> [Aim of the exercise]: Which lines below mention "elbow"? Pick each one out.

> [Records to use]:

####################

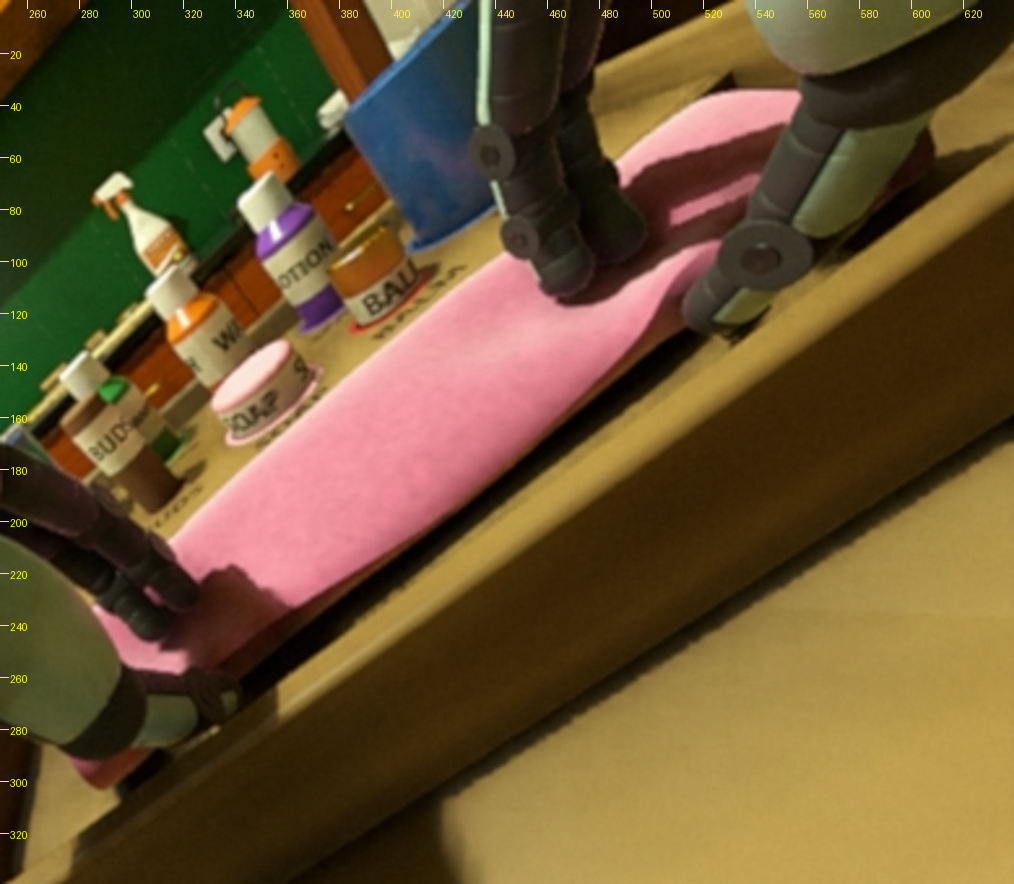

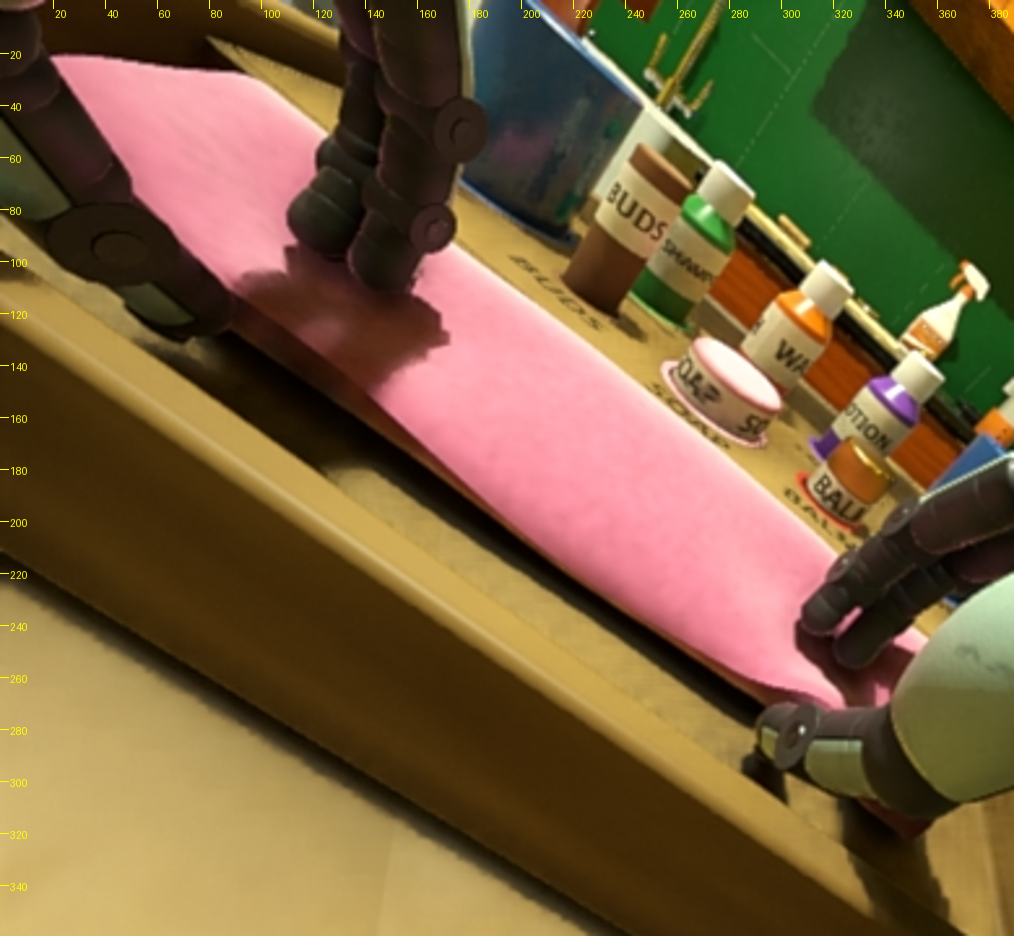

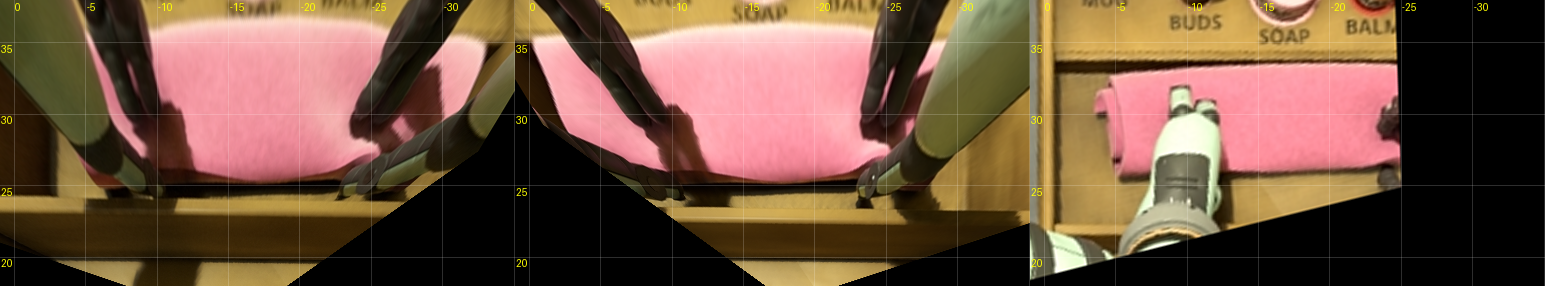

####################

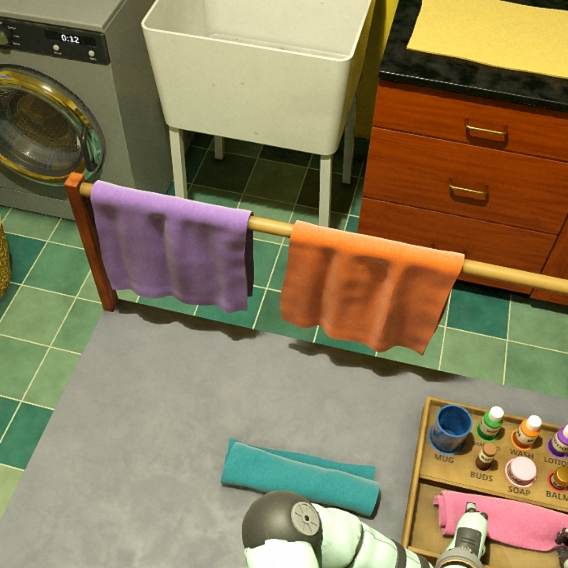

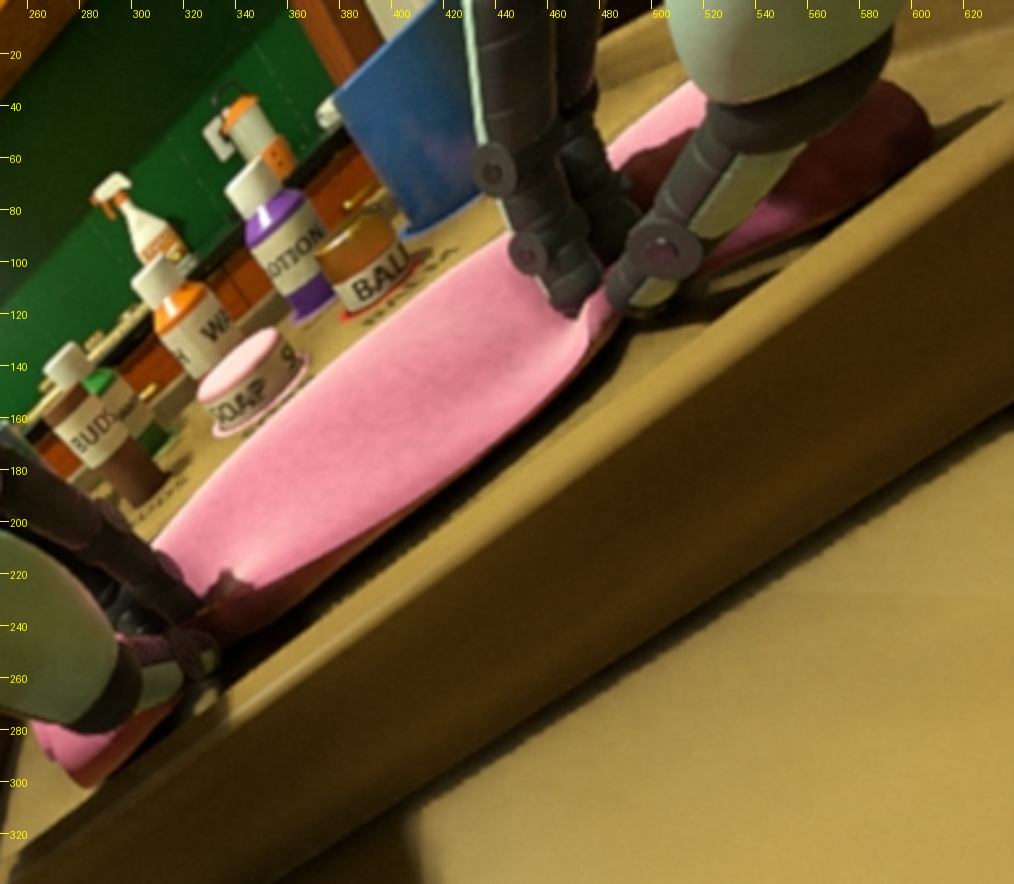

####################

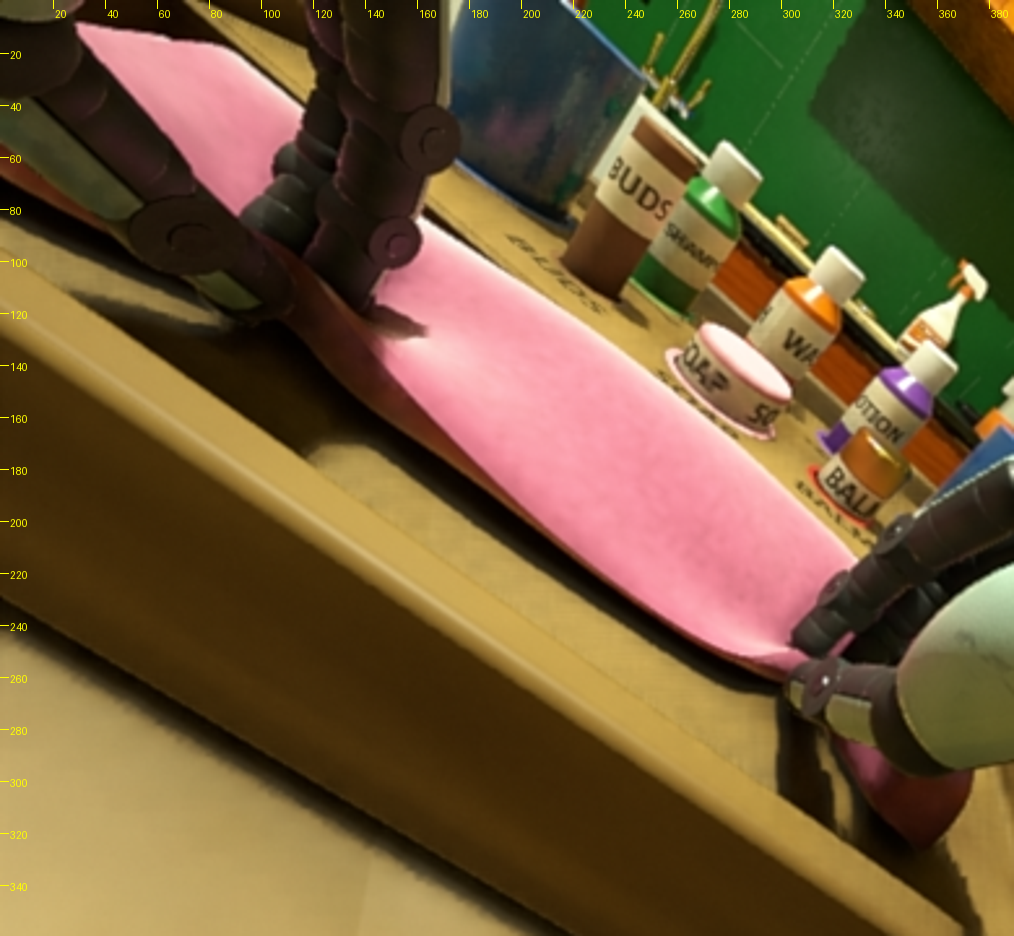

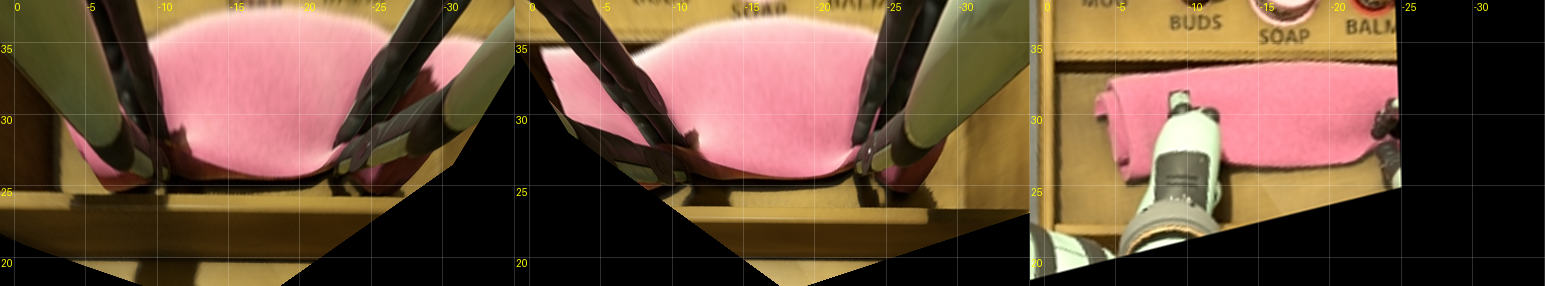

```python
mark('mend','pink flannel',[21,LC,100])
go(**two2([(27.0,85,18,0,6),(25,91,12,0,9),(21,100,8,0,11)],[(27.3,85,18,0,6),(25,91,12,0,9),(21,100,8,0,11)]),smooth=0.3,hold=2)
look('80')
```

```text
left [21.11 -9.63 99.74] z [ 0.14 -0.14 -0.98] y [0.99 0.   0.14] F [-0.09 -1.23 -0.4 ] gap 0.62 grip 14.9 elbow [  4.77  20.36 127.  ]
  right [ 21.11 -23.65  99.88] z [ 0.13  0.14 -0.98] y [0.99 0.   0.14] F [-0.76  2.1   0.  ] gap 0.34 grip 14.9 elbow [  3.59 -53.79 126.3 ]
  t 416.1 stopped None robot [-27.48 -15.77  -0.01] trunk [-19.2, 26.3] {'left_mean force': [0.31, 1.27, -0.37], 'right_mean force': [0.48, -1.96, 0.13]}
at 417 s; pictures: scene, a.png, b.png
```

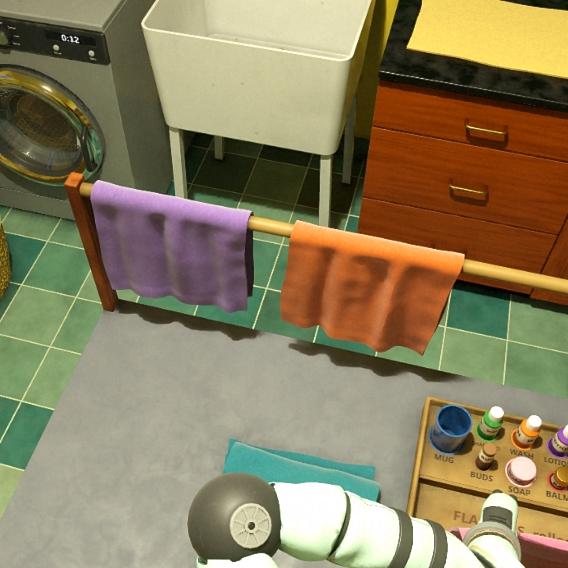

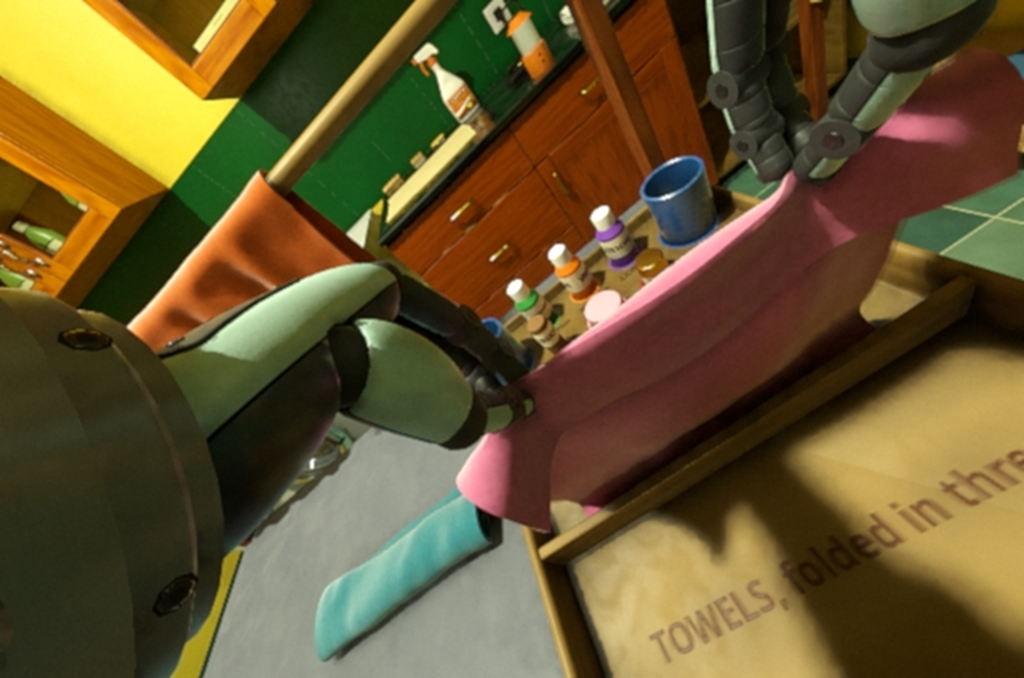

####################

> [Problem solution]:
left [21.11 -9.63 99.74] z [ 0.14 -0.14 -0.98] y [0.99 0.   0.14] F [-0.09 -1.23 -0.4 ] gap 0.62 grip 14.9 elbow [  4.77  20.36 127.  ]
  right [ 21.11 -23.65  99.88] z [ 0.13  0.14 -0.98] y [0.99 0.   0.14] F [-0.76  2.1   0.  ] gap 0.34 grip 14.9 elbow [  3.59 -53.79 126.3 ]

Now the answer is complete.